Pimco's Bill Gross estimates that there were $500 trillion of these exotic securities and other derivatives that had been hiding in a "shadow banking system", which consists of all the levered investment conduits, vehicles and structures, that are now facing liquidity constraints.
This system includes: SIVs, conduits, money market funds, monolines, investment banks, hedge funds and other non-bank financial institutions.
As the housing market soured, securities losses tied to subprime mortgages were felt by the largest US banks including Merrill Lynch to even a German bank, IKB which had to be bailed out by a consortium of state-backed German banks, as write-downs connected to its revaluation of mortgage-related assets had emerged.
There's more to come.

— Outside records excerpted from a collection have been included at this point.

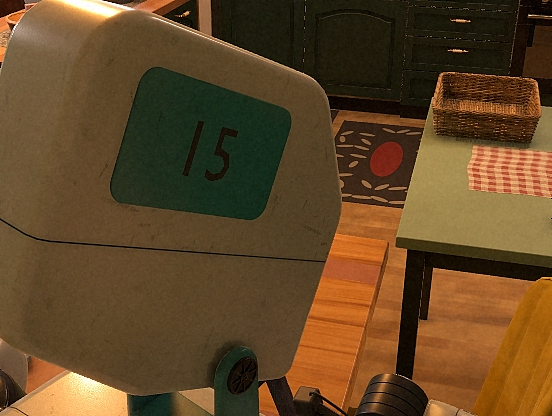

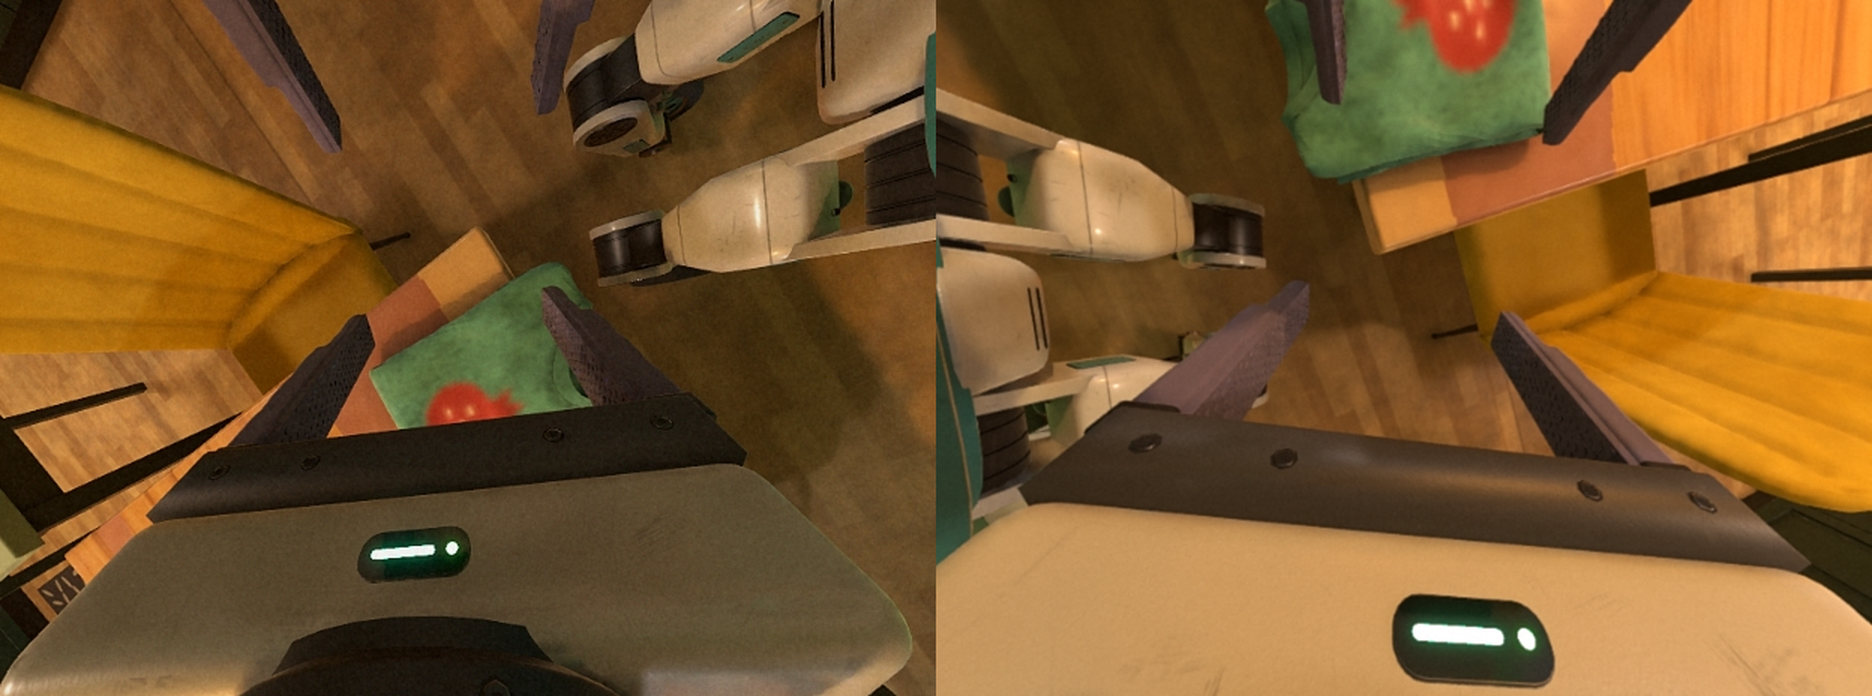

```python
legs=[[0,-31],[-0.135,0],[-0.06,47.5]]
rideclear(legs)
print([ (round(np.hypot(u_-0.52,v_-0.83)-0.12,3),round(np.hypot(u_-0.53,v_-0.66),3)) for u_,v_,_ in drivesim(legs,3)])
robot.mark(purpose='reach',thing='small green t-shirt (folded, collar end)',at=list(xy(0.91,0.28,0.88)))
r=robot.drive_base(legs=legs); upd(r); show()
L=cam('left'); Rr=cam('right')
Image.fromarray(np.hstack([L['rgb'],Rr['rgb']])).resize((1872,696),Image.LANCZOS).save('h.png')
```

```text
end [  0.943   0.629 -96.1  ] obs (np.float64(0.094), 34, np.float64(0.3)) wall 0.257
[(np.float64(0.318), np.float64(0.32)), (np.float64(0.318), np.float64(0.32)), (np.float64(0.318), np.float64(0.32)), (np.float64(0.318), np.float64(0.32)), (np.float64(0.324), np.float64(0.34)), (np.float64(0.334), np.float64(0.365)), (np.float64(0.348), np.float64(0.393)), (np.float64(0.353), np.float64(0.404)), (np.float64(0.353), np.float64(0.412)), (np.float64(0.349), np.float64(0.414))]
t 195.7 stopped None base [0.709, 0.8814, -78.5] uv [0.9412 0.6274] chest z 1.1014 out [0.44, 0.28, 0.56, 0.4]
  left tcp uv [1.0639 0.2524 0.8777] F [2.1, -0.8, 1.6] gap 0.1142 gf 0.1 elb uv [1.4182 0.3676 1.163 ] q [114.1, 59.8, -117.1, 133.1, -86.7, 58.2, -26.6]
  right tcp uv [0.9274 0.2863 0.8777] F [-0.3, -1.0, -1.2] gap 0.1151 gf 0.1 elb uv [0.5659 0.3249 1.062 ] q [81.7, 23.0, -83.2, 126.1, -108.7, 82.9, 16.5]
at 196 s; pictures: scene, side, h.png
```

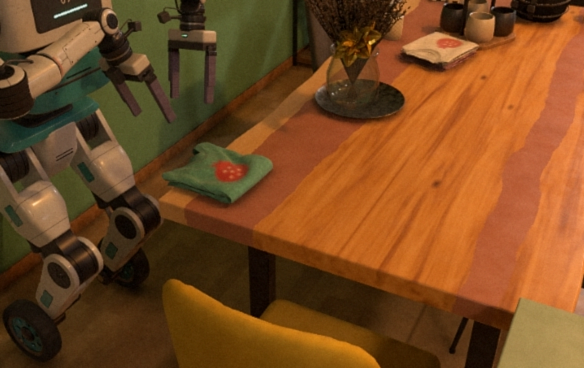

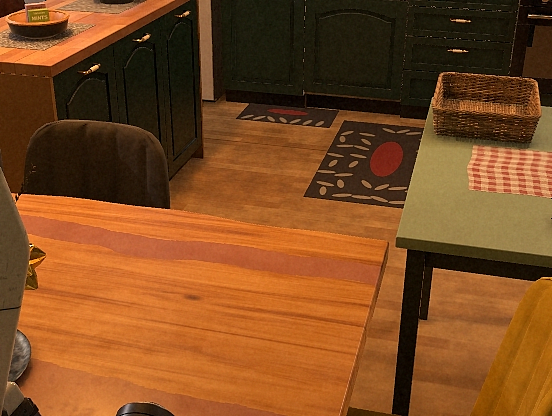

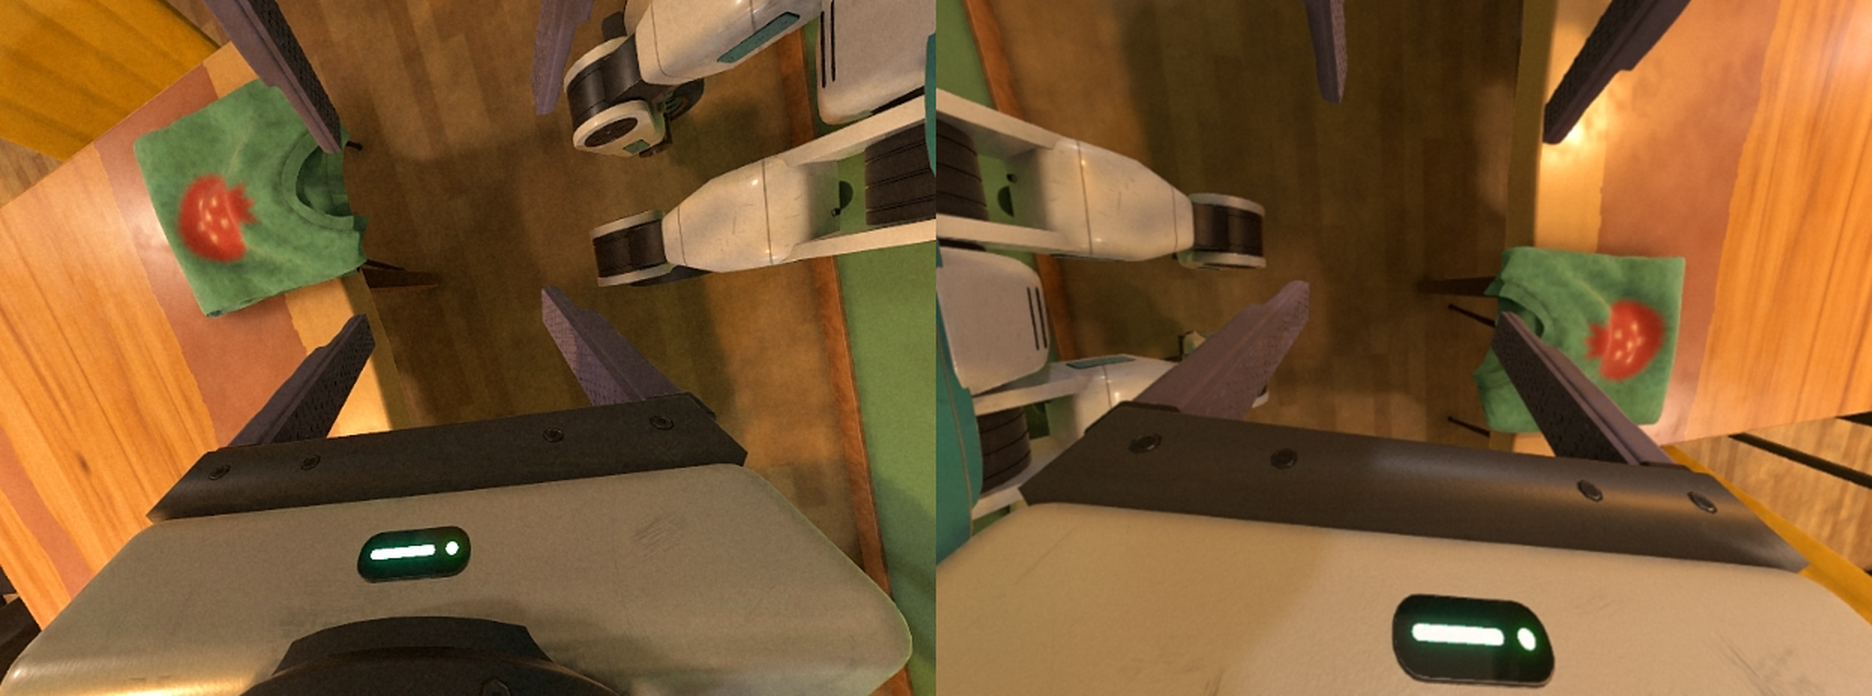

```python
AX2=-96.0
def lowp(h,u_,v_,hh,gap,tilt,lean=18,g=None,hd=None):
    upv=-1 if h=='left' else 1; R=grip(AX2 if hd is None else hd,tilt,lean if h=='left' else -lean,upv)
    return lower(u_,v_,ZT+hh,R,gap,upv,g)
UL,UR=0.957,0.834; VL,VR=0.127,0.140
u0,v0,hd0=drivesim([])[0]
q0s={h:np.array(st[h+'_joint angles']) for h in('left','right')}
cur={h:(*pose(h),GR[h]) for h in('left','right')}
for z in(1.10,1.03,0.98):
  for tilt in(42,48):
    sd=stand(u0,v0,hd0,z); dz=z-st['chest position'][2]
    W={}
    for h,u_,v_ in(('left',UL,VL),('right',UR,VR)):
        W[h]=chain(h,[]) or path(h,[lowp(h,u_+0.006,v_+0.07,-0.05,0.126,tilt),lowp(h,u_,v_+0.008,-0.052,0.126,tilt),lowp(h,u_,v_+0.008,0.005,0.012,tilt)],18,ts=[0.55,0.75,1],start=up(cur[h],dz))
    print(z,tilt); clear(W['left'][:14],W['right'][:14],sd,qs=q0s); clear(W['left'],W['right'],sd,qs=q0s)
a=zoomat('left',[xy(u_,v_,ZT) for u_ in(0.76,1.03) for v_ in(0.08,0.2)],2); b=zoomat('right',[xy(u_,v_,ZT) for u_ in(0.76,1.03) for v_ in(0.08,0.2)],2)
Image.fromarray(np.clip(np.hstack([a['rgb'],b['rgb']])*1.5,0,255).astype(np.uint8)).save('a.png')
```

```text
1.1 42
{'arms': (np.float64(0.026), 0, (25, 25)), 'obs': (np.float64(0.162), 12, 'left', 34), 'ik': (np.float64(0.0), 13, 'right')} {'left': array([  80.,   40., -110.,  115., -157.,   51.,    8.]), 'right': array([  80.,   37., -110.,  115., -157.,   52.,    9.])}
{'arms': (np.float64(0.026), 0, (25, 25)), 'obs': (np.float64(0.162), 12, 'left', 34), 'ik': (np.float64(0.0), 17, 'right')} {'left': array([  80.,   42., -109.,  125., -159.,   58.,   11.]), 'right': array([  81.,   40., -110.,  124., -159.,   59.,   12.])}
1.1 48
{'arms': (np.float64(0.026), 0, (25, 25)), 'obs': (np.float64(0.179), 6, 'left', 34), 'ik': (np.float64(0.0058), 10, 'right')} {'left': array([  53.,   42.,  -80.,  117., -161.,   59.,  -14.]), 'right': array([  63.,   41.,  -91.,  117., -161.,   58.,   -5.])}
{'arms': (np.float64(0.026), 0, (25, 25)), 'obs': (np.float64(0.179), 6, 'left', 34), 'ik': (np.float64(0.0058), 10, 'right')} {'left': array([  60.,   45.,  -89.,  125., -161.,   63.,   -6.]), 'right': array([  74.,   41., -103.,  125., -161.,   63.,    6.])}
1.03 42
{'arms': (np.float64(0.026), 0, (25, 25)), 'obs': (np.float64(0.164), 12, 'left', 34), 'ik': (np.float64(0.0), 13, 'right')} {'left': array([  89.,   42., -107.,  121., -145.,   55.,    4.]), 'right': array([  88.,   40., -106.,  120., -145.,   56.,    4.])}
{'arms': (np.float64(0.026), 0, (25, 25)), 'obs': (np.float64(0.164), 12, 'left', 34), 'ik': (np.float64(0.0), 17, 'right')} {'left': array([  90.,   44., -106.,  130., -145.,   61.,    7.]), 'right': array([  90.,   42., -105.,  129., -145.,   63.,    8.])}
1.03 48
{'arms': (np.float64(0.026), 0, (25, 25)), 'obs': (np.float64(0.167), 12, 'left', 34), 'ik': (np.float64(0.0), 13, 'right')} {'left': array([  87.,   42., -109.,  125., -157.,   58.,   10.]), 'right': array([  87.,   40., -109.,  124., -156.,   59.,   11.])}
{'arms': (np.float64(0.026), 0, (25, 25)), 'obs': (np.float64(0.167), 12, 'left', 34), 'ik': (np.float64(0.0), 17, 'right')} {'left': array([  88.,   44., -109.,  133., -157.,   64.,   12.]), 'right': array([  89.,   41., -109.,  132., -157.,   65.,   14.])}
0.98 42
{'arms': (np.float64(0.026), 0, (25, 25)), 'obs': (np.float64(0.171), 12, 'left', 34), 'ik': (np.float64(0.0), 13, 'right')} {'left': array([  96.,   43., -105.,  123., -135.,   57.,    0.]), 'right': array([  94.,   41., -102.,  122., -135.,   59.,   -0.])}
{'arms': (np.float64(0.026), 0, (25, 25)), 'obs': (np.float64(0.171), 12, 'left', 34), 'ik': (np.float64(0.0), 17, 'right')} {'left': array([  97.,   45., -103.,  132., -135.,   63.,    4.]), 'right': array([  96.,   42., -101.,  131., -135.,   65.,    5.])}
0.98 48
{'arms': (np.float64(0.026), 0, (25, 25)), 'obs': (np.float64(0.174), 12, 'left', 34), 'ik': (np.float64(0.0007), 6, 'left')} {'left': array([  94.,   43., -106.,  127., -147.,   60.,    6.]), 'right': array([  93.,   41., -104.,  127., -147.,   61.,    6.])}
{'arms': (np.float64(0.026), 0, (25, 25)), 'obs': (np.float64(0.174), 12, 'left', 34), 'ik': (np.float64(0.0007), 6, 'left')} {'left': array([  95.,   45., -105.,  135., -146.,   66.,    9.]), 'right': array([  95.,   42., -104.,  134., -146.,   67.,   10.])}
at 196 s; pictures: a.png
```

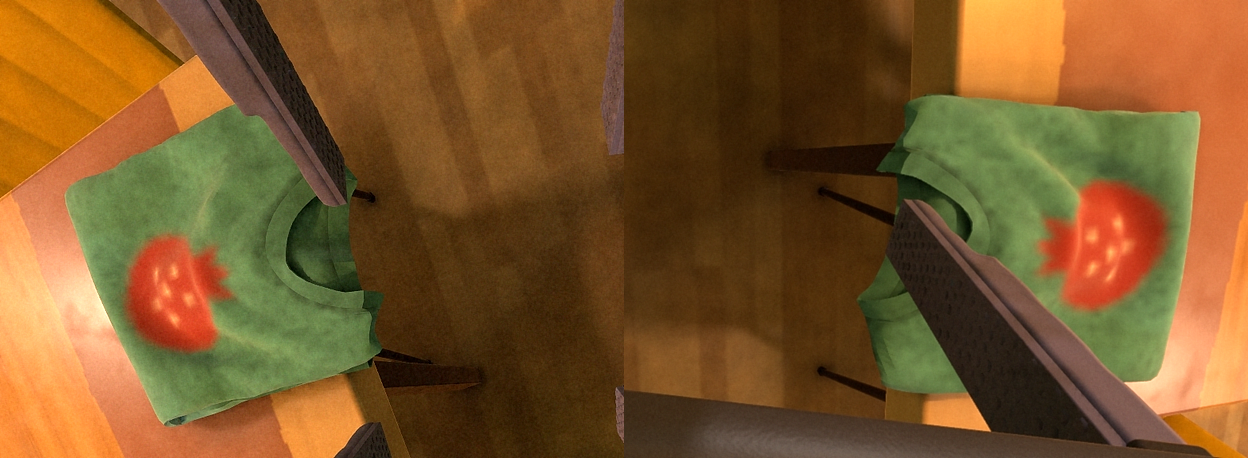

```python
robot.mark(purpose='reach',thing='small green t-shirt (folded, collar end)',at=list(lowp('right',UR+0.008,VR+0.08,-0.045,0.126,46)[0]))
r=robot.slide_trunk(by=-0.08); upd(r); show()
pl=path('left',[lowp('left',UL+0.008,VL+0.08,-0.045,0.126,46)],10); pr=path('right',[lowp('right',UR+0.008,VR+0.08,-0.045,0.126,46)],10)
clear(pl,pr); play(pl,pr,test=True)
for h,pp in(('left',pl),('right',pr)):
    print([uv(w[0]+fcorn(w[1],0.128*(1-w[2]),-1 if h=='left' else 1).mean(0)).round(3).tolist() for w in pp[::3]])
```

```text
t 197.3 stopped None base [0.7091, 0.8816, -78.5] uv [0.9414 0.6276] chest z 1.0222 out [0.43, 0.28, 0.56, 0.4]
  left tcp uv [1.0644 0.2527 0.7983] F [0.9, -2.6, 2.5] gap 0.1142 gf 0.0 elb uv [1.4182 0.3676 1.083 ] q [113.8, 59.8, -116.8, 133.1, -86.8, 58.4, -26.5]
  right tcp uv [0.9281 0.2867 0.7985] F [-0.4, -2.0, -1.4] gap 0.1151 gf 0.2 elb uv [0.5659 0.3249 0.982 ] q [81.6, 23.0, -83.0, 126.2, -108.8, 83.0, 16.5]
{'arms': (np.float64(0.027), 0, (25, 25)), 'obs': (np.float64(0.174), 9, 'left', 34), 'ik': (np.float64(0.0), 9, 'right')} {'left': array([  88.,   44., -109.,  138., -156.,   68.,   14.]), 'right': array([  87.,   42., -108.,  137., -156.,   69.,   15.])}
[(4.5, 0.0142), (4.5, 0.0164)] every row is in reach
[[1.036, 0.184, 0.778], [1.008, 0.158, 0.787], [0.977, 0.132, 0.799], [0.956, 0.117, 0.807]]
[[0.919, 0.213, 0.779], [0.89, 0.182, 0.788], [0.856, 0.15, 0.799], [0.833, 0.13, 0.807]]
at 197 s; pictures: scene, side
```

The banks face massive loan losses - "far more dramatic" than most bank executives and ratings agencies have forecast, says Whitney, an analyst with Oppenheimer & Co Inc.
The crisis has cost the global banking sector well in excess of $100 billion in debt write-downs so far, but losses tied to the credit turmoil will likely top $600 billion, with banks and brokers accounting for more than half of that, UBS says.
Real-estate problems forced banks to tighten credit in the early 1990s, which former Fed chairman Alan Greenspan euphemistically likened to "headwinds" that slowed the economy.
That's easily the case today. "The breadth of the difficulties in the credit markets - its size and scope - is the worst I have ever seen it," says James Kochan, fixed-income strategist at Wells Fargo Funds Management, in Menomonee Falls, Wisconsin.
A lack of confidence has seized up the markets for lending and curtailed new bond offerings for leverage loans and high-yield "junk" debt, major sources of funding for leveraged buyouts, since last August. But US banks, which have taken losses on exposure in junk and leverage loans, face the "denominator effect" caused from constrained balance sheets and illiquid capital markets that will give way to sharp spikes in loss ratios for banks, says Whitney of Oppenheimer.